Note that, even if the curves and/or their derivatives are different, it is
possible for these points to be equal.
For instance, taking the maxima of the first derivatives into account, interest lies in testing the following null hypothesis
$$H_0: x_{01} = \ldots = x_{0M}$$
versus the general alternative
$$H_1: x_{0i} \ne x_{0j} \quad {\rm{for}} \quad {\rm{some}} \quad i, j \in \{ 1, \ldots, M\}.$$
The above hypothesis is true if \(d=x_{0j}-x_{0k}=0\) where $$ (j,k)= argmax \quad (l,m) \quad \{1 \leq l<m \leq M\} \quad |x_{0l}-x_{0m}|, $$
otherwise \(H_0\) is false. It is important to highlight that, in practice, the true \(x_{0j}\) are not known, and consequently neither is \(d\), so an estimate \(\hat d = \hat x_{0j}-\hat x_{0k}\) is used, where, in general, \(\hat x_{0l}\) are the estimates of \(x_{0l}\) based on the estimated curves \(\hat m_l\) with \(l = 1, \ldots , M\).
Needless to say, since \(\hat d\) is only an estimate of the true \(d\), the sampling uncertainty of these estimates needs to be acknowledged. Hence, a confidence interval \((a,b)\) is created for \(d\) for a specific level of confidence (95%). Based on this, the null hypothesis is rejected if zero is not contained in the interval.
Note that if this hypothesis is rejected (and the factor has more than
two levels), one option could be to use the maxp.diff function in
order to obtain the differences between each pair of factor's levels.
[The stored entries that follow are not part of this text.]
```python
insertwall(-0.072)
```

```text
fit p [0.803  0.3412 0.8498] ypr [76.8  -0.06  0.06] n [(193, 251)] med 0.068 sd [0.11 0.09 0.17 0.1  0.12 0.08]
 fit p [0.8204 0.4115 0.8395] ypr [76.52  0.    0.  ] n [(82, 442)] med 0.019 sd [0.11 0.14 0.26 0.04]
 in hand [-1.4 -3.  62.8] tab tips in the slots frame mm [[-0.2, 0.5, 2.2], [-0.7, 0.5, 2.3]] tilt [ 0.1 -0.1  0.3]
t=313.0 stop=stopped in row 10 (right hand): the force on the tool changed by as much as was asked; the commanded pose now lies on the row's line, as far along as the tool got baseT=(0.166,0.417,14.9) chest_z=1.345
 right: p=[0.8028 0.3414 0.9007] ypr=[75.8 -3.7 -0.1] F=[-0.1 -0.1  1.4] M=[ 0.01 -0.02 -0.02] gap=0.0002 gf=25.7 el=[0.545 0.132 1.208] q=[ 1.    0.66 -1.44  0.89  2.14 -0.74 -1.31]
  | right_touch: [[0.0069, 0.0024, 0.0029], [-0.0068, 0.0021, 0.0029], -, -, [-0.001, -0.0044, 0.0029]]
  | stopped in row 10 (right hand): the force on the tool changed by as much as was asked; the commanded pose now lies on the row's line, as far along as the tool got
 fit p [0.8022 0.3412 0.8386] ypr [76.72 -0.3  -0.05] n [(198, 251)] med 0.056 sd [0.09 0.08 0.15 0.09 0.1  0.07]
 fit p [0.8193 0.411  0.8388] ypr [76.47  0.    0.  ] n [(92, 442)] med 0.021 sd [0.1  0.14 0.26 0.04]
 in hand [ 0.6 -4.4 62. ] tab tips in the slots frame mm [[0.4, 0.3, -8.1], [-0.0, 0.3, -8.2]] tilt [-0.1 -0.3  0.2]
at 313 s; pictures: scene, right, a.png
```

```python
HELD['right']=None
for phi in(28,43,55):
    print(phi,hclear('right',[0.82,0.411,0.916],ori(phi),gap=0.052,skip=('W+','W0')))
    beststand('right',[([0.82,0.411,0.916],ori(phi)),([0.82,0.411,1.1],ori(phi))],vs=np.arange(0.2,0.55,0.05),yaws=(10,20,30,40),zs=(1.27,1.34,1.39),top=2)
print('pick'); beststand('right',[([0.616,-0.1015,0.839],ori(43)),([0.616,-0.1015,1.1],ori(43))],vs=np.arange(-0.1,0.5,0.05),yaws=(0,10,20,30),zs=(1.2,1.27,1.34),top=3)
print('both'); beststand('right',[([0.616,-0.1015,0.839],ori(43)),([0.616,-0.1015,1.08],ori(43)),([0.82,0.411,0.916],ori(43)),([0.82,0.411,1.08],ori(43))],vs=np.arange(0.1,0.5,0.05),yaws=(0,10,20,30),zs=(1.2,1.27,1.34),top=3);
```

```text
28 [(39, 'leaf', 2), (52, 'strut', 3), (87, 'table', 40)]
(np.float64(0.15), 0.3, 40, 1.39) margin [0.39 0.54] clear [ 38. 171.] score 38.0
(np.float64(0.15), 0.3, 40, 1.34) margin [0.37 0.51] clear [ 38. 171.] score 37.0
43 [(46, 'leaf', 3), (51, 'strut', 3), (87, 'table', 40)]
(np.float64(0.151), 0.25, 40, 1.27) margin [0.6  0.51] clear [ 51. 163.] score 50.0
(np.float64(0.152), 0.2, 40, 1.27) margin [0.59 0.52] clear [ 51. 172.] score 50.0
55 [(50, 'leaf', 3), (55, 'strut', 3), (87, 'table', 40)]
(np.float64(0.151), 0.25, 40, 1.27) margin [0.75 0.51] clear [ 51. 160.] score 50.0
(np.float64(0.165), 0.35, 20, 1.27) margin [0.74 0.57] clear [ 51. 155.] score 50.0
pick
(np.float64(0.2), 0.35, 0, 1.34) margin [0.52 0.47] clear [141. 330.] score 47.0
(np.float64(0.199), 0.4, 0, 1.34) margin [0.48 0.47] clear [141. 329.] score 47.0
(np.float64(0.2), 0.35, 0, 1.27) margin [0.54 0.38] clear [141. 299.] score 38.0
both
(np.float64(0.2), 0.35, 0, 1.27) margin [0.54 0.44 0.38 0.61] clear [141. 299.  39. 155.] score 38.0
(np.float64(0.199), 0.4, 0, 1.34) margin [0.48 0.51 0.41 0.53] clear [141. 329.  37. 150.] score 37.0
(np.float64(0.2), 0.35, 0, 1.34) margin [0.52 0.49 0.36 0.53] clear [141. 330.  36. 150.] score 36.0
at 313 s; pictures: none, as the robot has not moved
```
Note that the models fitted by localtest function are specified
in a compact symbolic form. The ~ operator is basic in the formation
of such models. An expression of the form y ~ model is interpreted as
a specification that the response y is modelled by a predictor
specified symbolically by model. The possible terms consist of a
variable name or a variable name and a factor name separated by : operator.
Such a term is interpreted as the interaction of the continuous variable and
the factor. However, if smooth = "splines", the formula is based on the function
formula.gam of the mgcv package.
References
Sestelo, M. (2013). Development and computational implementation of estimation and inference methods in flexible regression models. Applications in Biology, Engineering and Environment. PhD Thesis, Department of Statistics and O.R. University of Vigo.
Sestelo, M., Villanueva, N.M., Meira-Machado, L., Roca-Pardinas, J. (2017). npregfast: An R Package for Nonparametric Estimation and Inference in Life Sciences. Journal of Statistical Software, 82(12), 1-27.